Monday, December 21, 2009

Blackjack

When I was first learning to play blackjack and hanging out at Casino Windsor paying 7$ for cans of Molson Canadian I picked up on something. The best people to sit next to at the Blackjack table are the old timers. The type of guys who know there way around the game and can shell out some advice that only 50 years of playing can earn. Although I haven't needed the advice on how to play my hands in quite some time, I still value the way generational gaps can disappear at the table.

A few months back I got talking with a man who looked to be in his mid eighties. He had that aura of a man who had lived quite the life. He had given his kids and grand-kids enough money to keep them at the slots long enough to leave him alone at the blackjack table. He started telling me about his life and I soon lost the count. But I found this guy to be more interesting than any 2% player edge. He told me of how he was stationed as a Marine at the base where I now work. About how during those times it was just an ammunition pier with 50 Marines and a few civilians. About how he met his wife at a dance at the gymnasium on a cold October night. About how he became the post master of a small town where everyone knew his name. Sure, it was like a poor man's Forrest Gump but I found it endlessly fascinating.

I was back at the casino this past Sunday night. As rounders so eloquently put it
"Few players recall big pots they have won, strange as it seems, but every player can remember with remarkable accuracy... the outstanding tough beats of his career."

I'm sitting at close to a 3.5 count index. I had been playing for 4 hours and that was the best count I had seen all night. I had spent all night waiting for moments to strike, only to get beat by dealer 21's and the guy next to me not splitting his 8's against a dealer 6. I would slowly grind back up on minimum bets only to drop an hours worth of work on the variance of the game. But it was getting late and I had work the next day. I had an opportunity to get back close to even including the $10 I had lost on the Chargers not covering the spread against the Bengals. The cards came out; Ace, Nine, King, Jack, and then to me a Three. Everyone easily got 20's and 19's, but my second card was an eight and the dealer had a five up. This deck is mostly face cards and I have a 11 against a dealer five. I reached into my wallet to pulled out the cash to double down and the dealer gives me a whopping 3. Leaving me with an astounding 14. But the dealer still has a bust card and with this count, anything but a bust would be rare. His under card is a 10 leaving him sitting at 15 just like he should. But his next card is another five. It was a kick in the balls. I drove home in the rain knowing that I played it perfectly but the cards didn't have the same intentions that I did.
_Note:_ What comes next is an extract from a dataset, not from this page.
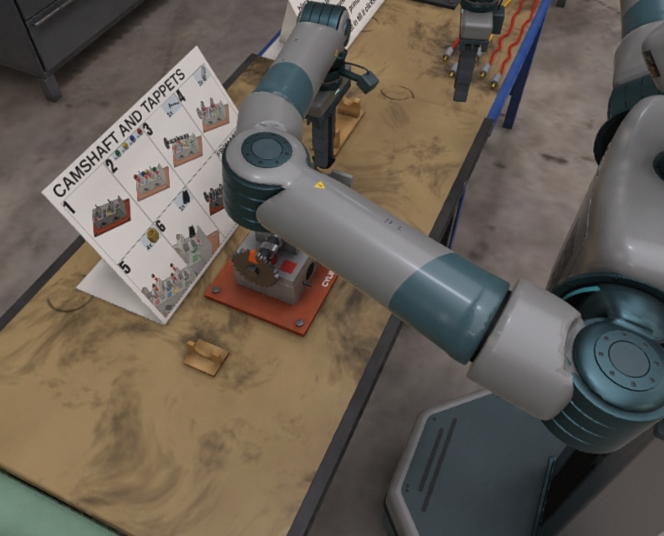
But that's not what I wanted to blog about. I wanted to blog about the guy who I was sitting next to for about 40 minutes of the night. Guy looked to be about 65, white with a mop of dirty hair that sat under a well worn hat. He was quite the character. Everyone else at the table seemed put off by him, but I really enjoyed him. He was chain smoking cigarettes and kept ordering straight shots of tequila and whiskey. But the cocktail waitress couldn't understand him as he was nearly unintelligible so I tried to interpret. No matter what he would get he would declare "Whiskey smells funny" before pounding the shot. He didn't keep his chips in neat stacks like everyone else but rather in a big mixed-up pile. After a couple more shot he started rambling about how he was going to sleep in his van that was in the parking lot. Then he started prodding the dealer about it. "I'm gonna sleep in yours [sic] parking lot whadda think about that!" I asked him about it and he started angrily mumbling about the "best damn biscuts n' gravy". Everyone kept looking at me trying to get me to stop talking to him, but I found it too amusing. Eventually he got up and announced to no one in particular "IM GOING TO SLEEP IN MY VAN" and then stumbled out.